C’est une cuisine pleine de soleil à la confluence de nombreuses influences étrangères car l’Australie, peuplée au départ par les Anglais, a connu des vagues d’immigration successives: chinois, italiens, grec , vietnamiens, thaïs… Ces dernières années, on a également redécouvert l’incroyable richesse de produits qu’utilisaient la population native, les aborigènes: les baies de la forêt tropicale et de la forêt sèche, les écorces, les herbes, les fruits et le miel de manuka, aujourd’hui très à la mode. De la fusion de ces différents apports est né le terme de cuisine « méditerrasienne » pour caractériser la cuisine australienne. Si vous allez là-bas, je ne peux que vous recommander Quay, de Peter Gilmore, la meilleure table d’Australie. Mais c’est très très cher… Alors, quand je suis à Sydney, je préfère souvent aller au marché, choisir de jolis fruits de mer ou de belles côtelettes d’agneau pour les cuisiner moi-même.
Et quand vous sortez manger dans la région?
J’aime beaucoup aller chez Bichon au Bémont dans la vallée de la Brévine. Il y une église, où je me suis marié avec Françoise il y a 26 ans, une fromagerie qui a gagné une médaille d’or avec son gruyère cette année et ce bistrot de campagne qui propose de bons plats traditionnels servis à l’anglaise, en salle, par des dames du village tout aussi traditionnelles.
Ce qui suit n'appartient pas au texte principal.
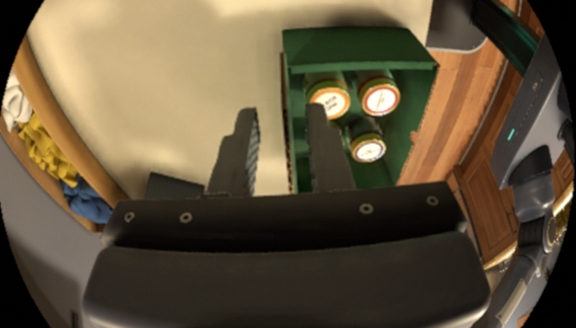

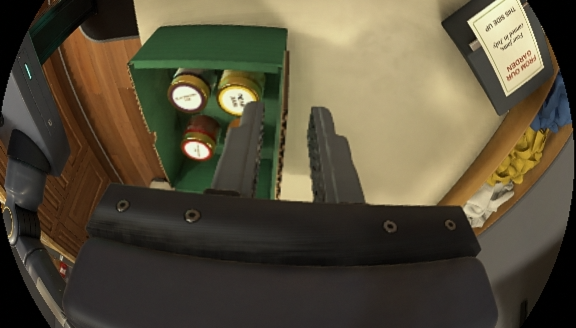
Ils font très bien la chasse et leur langue de bœuf est presque aussi bonne que celle de ma grand-mère.
C’est le plat de votre enfance dont vous gardez un souvenir ému ?
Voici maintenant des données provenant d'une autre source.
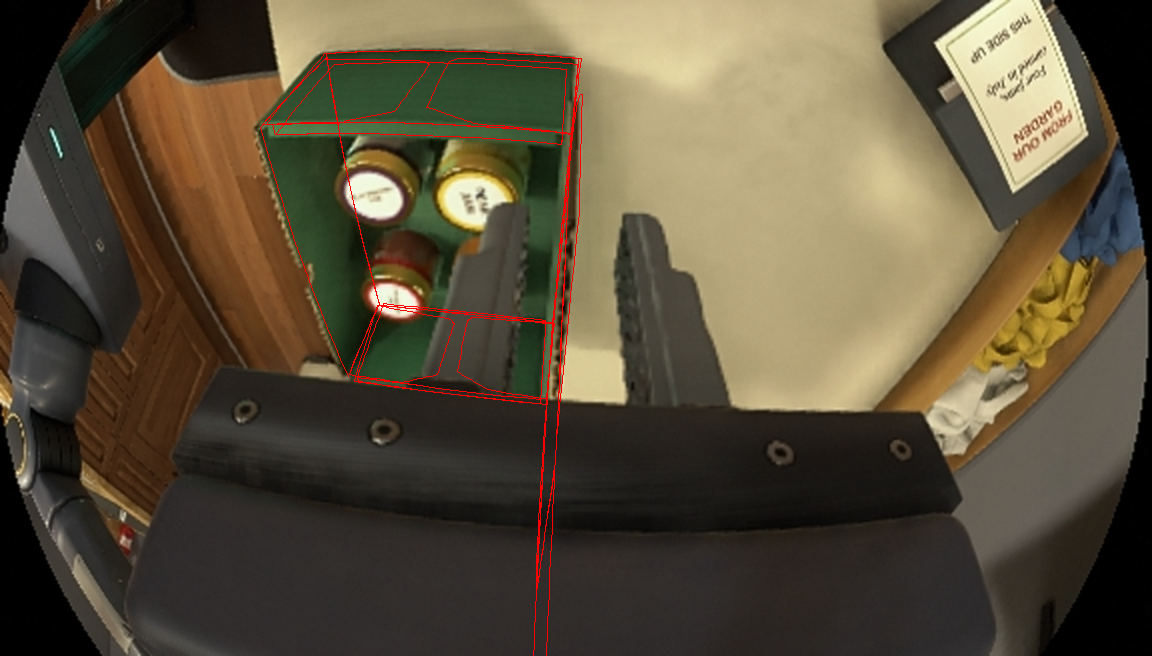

Tout à fait, mais ce n’est pas la recette que je propose plus bas car je sais que les Suisses ne sont pas très abats… Mais mes grands-parents qui avaient du bétail mangeaient tout dans l’animal, la langue étant considérée comme un morceau de choix. Ma grand-mère cuisait sa langue de bœuf ou d’agneau dans un bouillon avec plein de légumes et 3 ou 4 oranges épluchées. Il faut dire que ma famille figure parmi les pionniers de l’introduction de la culture des citrons et des oranges en Australie et ma grand-mère en mettait partout. La langue cuite, elle l’épluchait et la pressait dans un récipient avec le jus de cuisson, les légumes et les oranges. Elle laissait le tout refroidir 24 h jusqu’à obtenir une espèce de pain de langue en gelée que l’on coupait en tranches pour le manger froid avec un chutney de tomates vertes.
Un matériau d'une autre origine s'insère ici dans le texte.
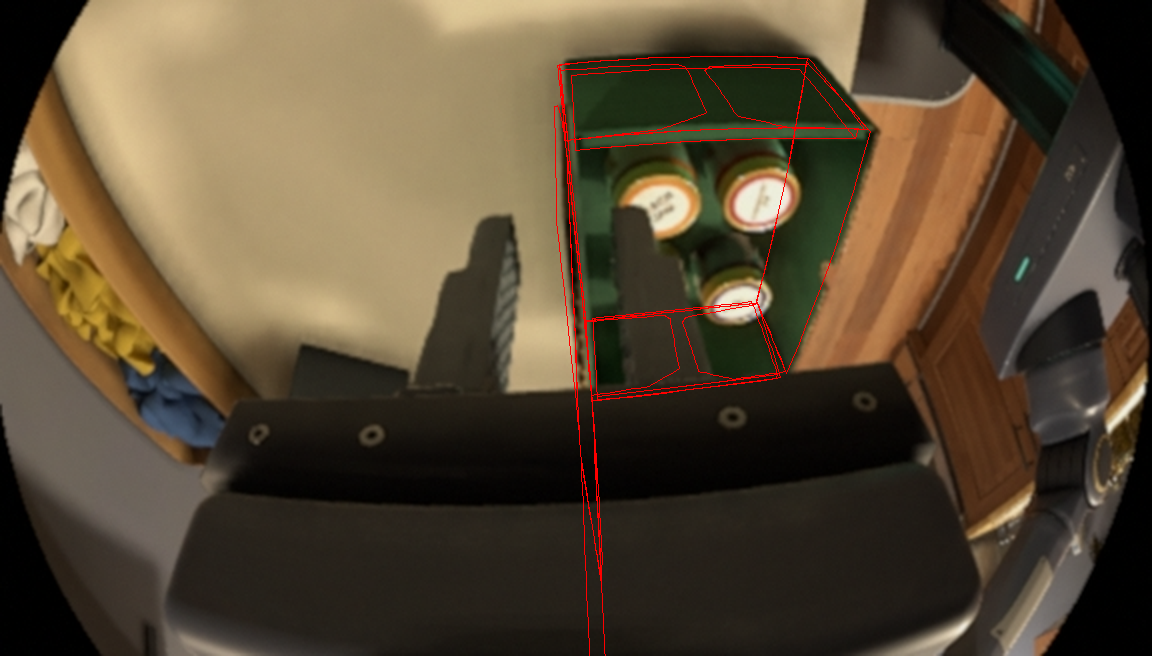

>> La recette du curry de lapin de Grand’ma (recette pour 16 personnes)
Ingrédients
16 cuisses de lapin coupées en 4 (avec os)
2.5l de fond de volaille
5dl de vin blanc
3 gousses d’ail
100g poireaux ciselés
300g oignons hachés
600g carottes en grosses rondelles
200g de raisins secs
1 tasse de petits pois
2dl huile de tournesol
100g de farine (2x50g)
50g de poudre de curry madras
1 bâton de cannelle
1 anis étoilé
10g de poivre en grains
2 feuilles de laurier
Sel et poivre
Préparation
- Enrober les cuisses de lapin de poudre de curry de madras et 50g de farine
- Faire revenir les cuisses dans une casserole avec l’huile jusqu’à coloration
- Ajouter tous les légumes sauf les petits pois et les raisins et faire revenir 3 min
- Ajouter le reste de la farine avec toutes les épices
- Mouiller avec le vin et le fond de volaille
- Laisser mijoter 1h
- Ajouter les petits pois et cuire encore 5 min
- Lorsque le lapin de détache légèrement des os, C’est cuit!